Она отвернулась, и до Муси долетели сдавленные рыдания. Амалия плакала в подушку.
– Боже мой! – забормотала Муся, теряясь. – Что же это, Амалия… Ну пожалуйста, не плачь!
– Ты не понимаешь… – рыдала Амалия. – Я одна во всем виновата!
«А-ах! – гулко сказал кто-то в голове Муси. – Значит, все-таки правда!»
– Скажи мне… это ты… – нерешительно начала она. Амалия оторвала голову от залитой слезами подушки и вопросительно взглянула
– Ты с ума сошла? – в негодовании вскинулась Амалия. – Я бы никогда не смогла выстрелить в человека!
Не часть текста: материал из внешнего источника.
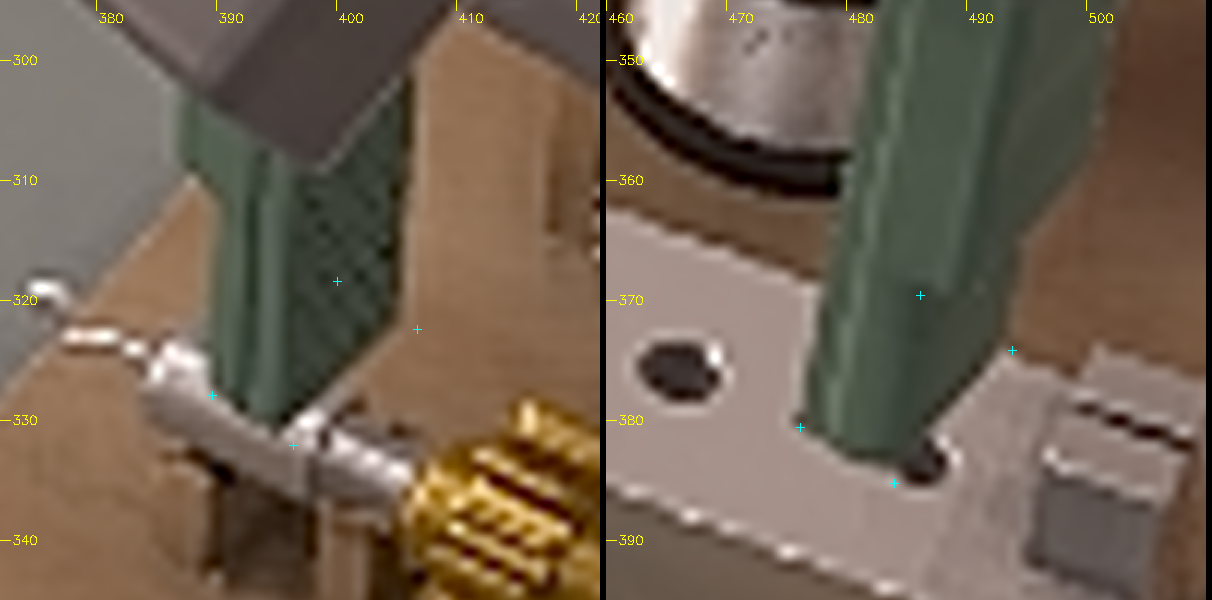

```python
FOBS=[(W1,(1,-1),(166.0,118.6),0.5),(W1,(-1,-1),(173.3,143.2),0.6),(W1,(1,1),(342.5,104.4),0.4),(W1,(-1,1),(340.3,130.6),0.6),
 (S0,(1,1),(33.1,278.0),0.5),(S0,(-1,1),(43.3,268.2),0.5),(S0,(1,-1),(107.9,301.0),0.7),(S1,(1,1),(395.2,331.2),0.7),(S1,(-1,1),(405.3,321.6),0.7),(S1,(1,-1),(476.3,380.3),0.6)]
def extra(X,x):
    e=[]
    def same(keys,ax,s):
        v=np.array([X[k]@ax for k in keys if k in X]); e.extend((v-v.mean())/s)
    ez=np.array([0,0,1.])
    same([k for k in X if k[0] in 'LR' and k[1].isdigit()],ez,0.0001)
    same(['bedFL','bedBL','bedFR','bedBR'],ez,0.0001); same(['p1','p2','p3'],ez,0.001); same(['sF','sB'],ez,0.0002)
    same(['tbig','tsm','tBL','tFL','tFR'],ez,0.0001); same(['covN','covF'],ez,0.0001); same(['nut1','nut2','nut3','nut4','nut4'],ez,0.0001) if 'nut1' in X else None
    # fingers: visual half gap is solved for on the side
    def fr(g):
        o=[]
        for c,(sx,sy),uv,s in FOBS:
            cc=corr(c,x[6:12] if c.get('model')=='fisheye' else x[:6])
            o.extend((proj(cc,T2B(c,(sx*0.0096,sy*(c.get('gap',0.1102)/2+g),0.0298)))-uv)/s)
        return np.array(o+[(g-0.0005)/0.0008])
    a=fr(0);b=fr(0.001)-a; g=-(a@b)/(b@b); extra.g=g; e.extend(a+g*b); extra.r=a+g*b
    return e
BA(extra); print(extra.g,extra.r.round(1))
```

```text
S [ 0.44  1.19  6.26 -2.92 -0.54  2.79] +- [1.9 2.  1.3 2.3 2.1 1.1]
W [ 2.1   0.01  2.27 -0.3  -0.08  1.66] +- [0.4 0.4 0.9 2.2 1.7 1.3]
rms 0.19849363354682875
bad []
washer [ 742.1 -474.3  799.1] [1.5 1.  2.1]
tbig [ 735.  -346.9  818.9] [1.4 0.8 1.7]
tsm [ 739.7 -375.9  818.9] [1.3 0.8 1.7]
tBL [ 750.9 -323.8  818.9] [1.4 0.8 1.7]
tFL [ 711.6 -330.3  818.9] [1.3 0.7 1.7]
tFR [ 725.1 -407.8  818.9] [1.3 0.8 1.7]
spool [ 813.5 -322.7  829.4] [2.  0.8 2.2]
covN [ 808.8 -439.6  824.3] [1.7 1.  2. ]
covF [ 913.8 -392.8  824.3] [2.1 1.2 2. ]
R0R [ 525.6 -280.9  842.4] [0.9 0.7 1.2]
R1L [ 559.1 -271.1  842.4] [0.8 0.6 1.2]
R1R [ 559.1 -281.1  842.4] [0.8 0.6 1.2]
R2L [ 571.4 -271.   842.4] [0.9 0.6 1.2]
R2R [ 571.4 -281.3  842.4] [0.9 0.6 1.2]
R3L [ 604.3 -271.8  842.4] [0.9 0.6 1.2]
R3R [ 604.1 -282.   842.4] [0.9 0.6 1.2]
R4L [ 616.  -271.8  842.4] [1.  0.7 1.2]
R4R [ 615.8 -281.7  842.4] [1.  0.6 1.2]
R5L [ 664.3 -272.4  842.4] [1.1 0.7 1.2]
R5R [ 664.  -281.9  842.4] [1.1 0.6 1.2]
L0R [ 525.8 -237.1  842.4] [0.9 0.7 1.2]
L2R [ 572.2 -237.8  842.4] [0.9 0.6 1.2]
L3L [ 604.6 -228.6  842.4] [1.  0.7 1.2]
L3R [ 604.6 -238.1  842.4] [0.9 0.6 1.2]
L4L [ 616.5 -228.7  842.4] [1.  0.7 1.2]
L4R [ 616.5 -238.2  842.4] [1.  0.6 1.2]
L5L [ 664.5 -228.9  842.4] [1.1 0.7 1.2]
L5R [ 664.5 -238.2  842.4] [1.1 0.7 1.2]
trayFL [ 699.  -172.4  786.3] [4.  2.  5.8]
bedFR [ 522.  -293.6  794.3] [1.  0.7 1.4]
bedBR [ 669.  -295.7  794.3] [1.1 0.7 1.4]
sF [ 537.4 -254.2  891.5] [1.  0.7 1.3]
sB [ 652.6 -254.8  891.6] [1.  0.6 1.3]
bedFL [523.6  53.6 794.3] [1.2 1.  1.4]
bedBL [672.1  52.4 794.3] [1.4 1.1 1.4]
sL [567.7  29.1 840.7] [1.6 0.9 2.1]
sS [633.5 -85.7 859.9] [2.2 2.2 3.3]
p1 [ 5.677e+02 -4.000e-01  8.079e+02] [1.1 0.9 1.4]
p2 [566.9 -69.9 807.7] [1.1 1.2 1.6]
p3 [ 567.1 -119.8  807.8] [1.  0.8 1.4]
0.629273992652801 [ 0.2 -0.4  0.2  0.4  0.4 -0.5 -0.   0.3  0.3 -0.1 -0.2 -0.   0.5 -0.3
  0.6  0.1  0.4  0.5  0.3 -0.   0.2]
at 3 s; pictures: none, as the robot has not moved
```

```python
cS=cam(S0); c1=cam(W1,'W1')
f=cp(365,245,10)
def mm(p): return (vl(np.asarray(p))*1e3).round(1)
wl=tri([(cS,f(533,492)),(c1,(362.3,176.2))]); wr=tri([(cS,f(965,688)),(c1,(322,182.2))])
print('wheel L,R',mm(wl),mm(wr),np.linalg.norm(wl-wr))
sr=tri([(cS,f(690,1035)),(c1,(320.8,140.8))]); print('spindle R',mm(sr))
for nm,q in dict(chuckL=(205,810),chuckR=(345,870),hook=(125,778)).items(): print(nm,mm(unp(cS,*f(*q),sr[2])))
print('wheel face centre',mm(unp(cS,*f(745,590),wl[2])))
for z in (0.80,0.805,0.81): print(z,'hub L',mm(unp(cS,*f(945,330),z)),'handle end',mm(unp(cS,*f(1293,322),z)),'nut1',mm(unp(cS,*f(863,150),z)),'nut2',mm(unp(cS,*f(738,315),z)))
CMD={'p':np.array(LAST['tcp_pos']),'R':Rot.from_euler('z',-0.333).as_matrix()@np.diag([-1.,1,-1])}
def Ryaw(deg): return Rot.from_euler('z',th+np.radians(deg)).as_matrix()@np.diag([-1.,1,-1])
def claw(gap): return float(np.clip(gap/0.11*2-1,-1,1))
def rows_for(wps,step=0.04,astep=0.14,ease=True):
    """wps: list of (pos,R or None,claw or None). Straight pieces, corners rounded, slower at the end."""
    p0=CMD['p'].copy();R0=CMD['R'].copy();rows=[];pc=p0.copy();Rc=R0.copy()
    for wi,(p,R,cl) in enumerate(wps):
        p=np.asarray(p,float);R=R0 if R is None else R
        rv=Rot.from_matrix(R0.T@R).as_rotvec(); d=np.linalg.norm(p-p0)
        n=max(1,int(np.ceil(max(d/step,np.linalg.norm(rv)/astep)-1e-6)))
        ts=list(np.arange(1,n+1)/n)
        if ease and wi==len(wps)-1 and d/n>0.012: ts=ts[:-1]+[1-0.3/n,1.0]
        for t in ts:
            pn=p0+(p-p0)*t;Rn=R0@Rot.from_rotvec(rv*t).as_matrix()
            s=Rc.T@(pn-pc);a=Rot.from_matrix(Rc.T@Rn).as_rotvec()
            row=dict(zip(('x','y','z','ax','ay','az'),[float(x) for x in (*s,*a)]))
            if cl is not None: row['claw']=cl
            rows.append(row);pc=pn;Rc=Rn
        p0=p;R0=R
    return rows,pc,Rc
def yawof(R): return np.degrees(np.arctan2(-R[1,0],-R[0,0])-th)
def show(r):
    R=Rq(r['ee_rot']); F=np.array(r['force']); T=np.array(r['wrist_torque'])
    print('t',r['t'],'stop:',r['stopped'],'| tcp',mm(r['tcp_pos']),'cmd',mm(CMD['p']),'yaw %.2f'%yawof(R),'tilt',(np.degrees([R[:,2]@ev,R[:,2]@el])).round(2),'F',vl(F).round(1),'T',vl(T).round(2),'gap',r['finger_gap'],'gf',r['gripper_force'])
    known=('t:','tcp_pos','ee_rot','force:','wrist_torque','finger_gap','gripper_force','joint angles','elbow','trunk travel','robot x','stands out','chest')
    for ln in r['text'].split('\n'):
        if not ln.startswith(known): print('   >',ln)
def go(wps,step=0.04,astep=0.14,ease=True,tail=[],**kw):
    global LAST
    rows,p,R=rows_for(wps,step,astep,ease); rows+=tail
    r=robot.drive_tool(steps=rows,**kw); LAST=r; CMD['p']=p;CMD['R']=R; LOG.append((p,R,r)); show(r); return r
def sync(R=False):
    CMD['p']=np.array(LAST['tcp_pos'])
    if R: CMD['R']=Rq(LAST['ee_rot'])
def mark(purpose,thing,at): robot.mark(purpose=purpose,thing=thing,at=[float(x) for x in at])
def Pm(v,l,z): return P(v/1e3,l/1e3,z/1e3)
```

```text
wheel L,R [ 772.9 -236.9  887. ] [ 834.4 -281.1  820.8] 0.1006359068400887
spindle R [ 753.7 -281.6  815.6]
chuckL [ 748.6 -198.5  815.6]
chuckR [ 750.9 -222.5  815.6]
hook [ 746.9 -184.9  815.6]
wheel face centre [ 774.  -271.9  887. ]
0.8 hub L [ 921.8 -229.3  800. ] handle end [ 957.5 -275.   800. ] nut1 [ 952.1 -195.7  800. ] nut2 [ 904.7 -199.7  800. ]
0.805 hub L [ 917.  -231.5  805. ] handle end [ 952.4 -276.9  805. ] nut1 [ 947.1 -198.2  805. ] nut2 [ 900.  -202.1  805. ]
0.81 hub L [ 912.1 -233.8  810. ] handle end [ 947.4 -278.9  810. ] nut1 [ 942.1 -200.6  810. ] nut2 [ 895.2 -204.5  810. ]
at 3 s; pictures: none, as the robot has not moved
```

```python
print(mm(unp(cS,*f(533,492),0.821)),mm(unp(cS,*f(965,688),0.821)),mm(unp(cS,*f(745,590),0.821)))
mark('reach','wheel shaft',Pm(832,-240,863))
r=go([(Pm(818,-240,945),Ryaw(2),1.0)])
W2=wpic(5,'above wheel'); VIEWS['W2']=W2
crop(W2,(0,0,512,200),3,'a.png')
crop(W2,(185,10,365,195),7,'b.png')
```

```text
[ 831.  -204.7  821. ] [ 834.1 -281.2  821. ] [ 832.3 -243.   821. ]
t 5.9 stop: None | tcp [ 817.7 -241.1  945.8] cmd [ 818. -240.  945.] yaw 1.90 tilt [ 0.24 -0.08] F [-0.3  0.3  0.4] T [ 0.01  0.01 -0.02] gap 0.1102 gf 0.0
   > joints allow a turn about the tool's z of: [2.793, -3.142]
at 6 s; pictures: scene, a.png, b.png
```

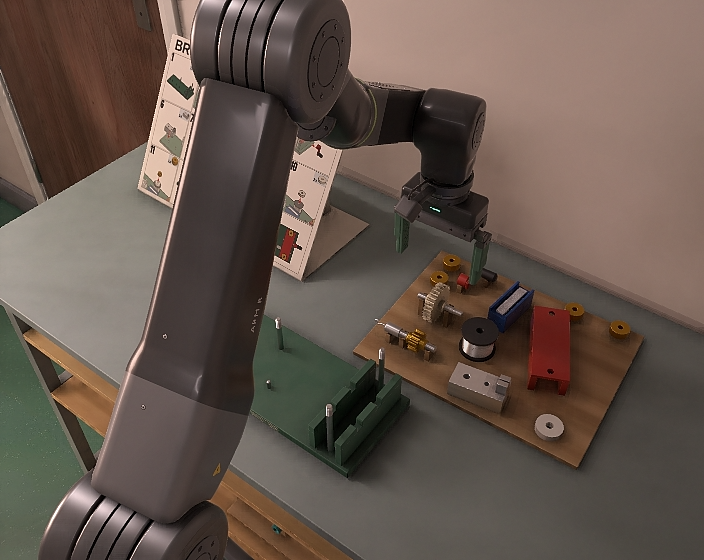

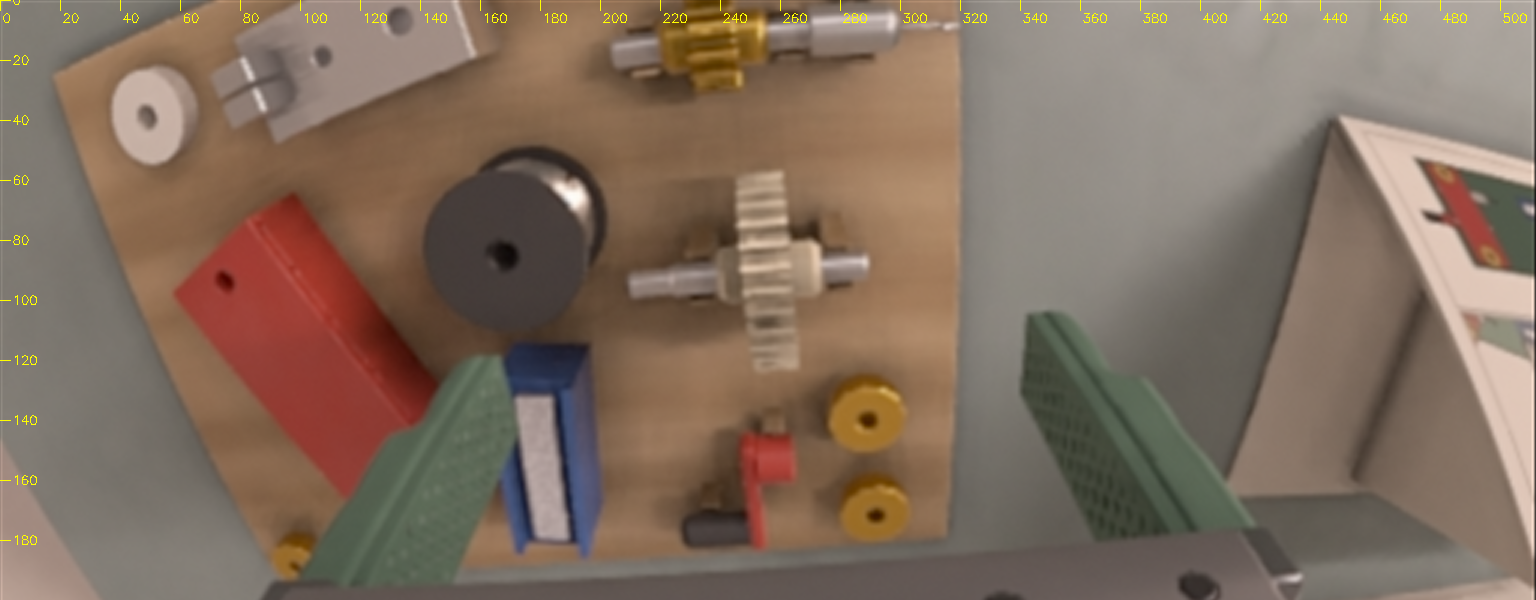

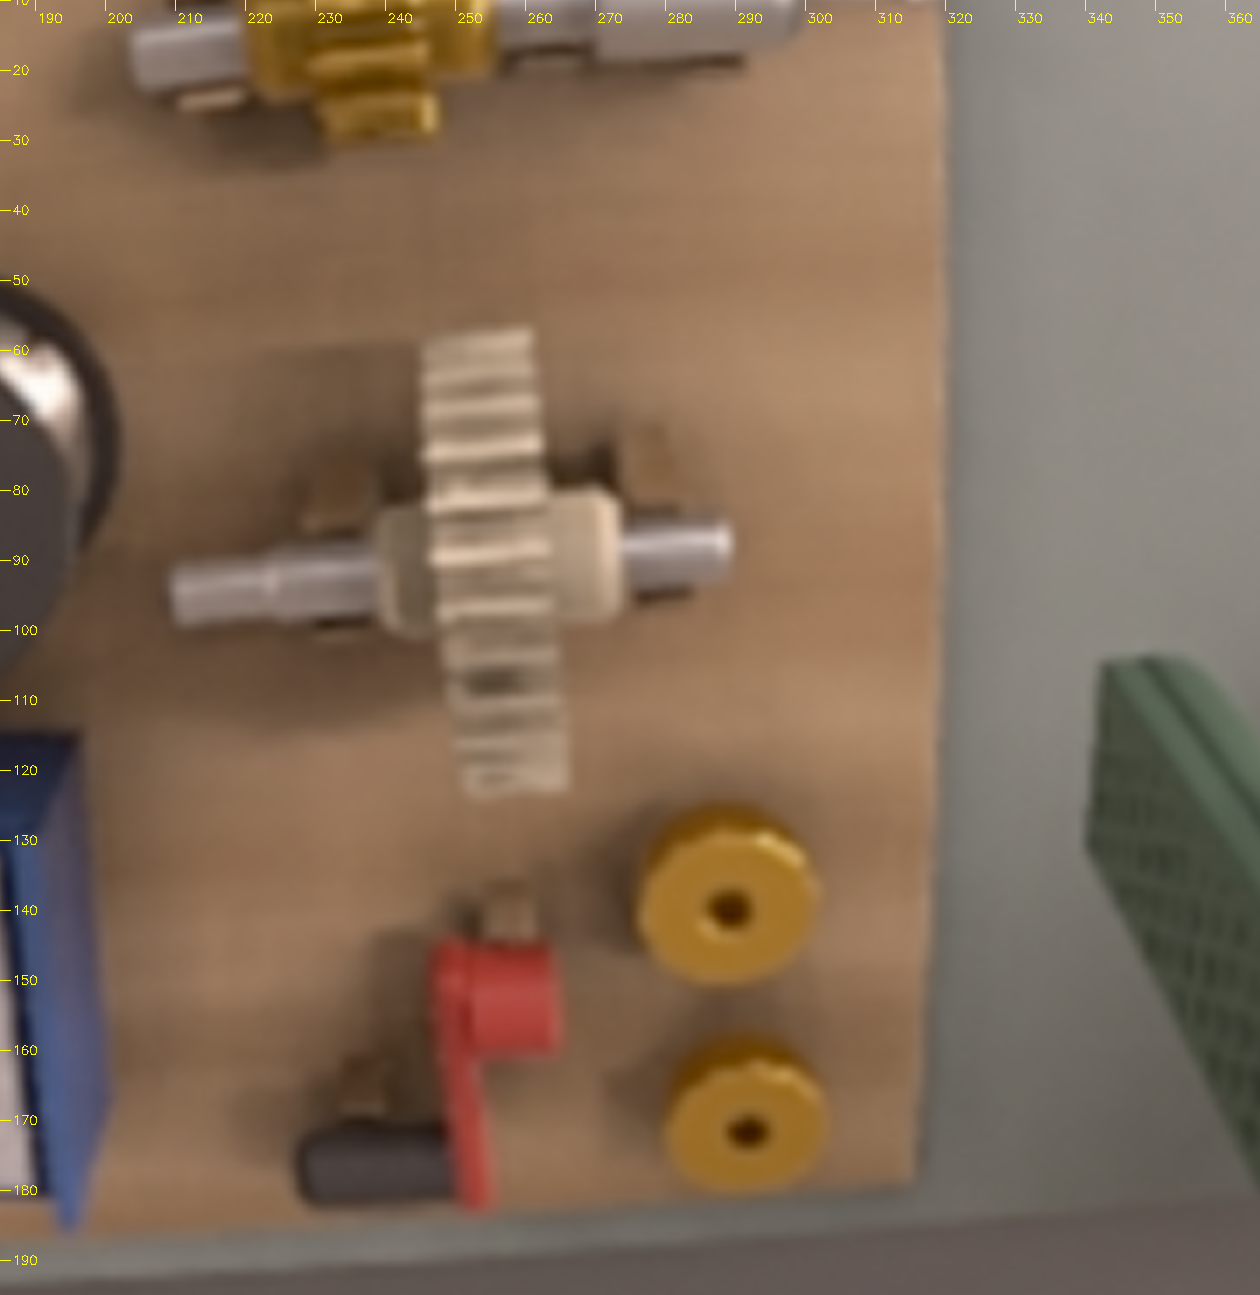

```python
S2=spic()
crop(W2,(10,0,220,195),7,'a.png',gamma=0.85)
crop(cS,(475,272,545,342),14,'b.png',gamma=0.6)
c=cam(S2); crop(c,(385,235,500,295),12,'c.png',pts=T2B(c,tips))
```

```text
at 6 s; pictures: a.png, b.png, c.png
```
Муся озадаченно сморгнула. По интонациям Амалии, по ее лицу она видела, что та не лжет.
– Но как же… – пробормотала она и прикусила губу. – Ведь Евгений же убил Ореста, разве не так?
Амалия отвернулась.
– Ореста никто не убивал, – резко ответила она. – Уходи. Я не хочу больше говорить об этом.
Муся медленно поднялась с места и шагнула к дверям.
– Да, я же хотела сказать тебе… – Она заколебалась. – Кузен… Его будут отпевать завтра. А потом повезут в Петербург. – На глазах у нее выступили слезы. – Там его и похоронят. Господи, ну почему, почему все так сложилось?
Амалия мгновение подумала и вытерла мокрые щеки.
– Скажи, а я… смогу присутствовать на похоронах?
– Да, – пробормотала Муся. – Конечно… Вы же с ним были… почти помолвлены…
В дверь постучали. Вошла Даша, держа в руках какой-то листок.
– Вот, Амалия Константиновна… Телеграмма…
Амалия села на постели, взяла телеграмму и прочитала ее. «Амалии Тамариной. Немедленно уезжайте. Ни в коем случае не встречайтесь с графом…»
– Поздно, – устало сказала она, комкая листок и роняя его на пол. – Слишком поздно.
* * *
И был кадильный дым, и протяжные голоса певчих, тающие под куполом церкви. И было прекрасное застывшее лицо в гробу, которое навсегда уходило от нее. И уже ничего нельзя было вернуть.
Все плакали. И Муся плакала, и Даша утирала глаза уголком платка. А она – не плакала. У нее больше не было слез.
На другой день Амалия уехала в Петербург. Садясь в экипаж, который должен был отвезти ее с Мусей и Зимородковым на вокзал в Николаевск, она даже не обернулась на старый дом ясеневской усадьбы. Деревья стояли голые, и над ними с криками кружили вороны. Только кое-где среди черных траурных стволов виднелись белые статуи. Амалия знала, что никогда больше не вернется сюда. Никогда не увидит этот старый дом, никогда не вступит под сень этих аллей. Но она все же не обернулась.
В Петербурге лил дождь. Похороны молодого князя собрали весь цвет столичного света. Все наперебой выражали свои соболезнования отцу, который выглядел семидесятилетним стариком, хотя ему было лишь около пятидесяти. Говорили, что, узнав о смерти сына, он поседел за одну ночь.
Амалия пришла в церковь под густой вуалью и встала в последних рядах, между Сашей, который как мог поддерживал ее в эти страшные дни, и Мусей, которая не оставляла ее. Сразу же после похорон она уехала в Москву в сопровождении одной Даши. Зимородков остался в столице – ему предстояла важная встреча с князем К., а Мусю ждали балы и маскарады. Прощаясь с Амалией, она взяла с нее слово, что та будет ей писать. Впрочем, Амалия вовсе не собиралась выполнять свое обещание. Больше всего на свете она хотела забыть все происшедшее, и как можно скорее.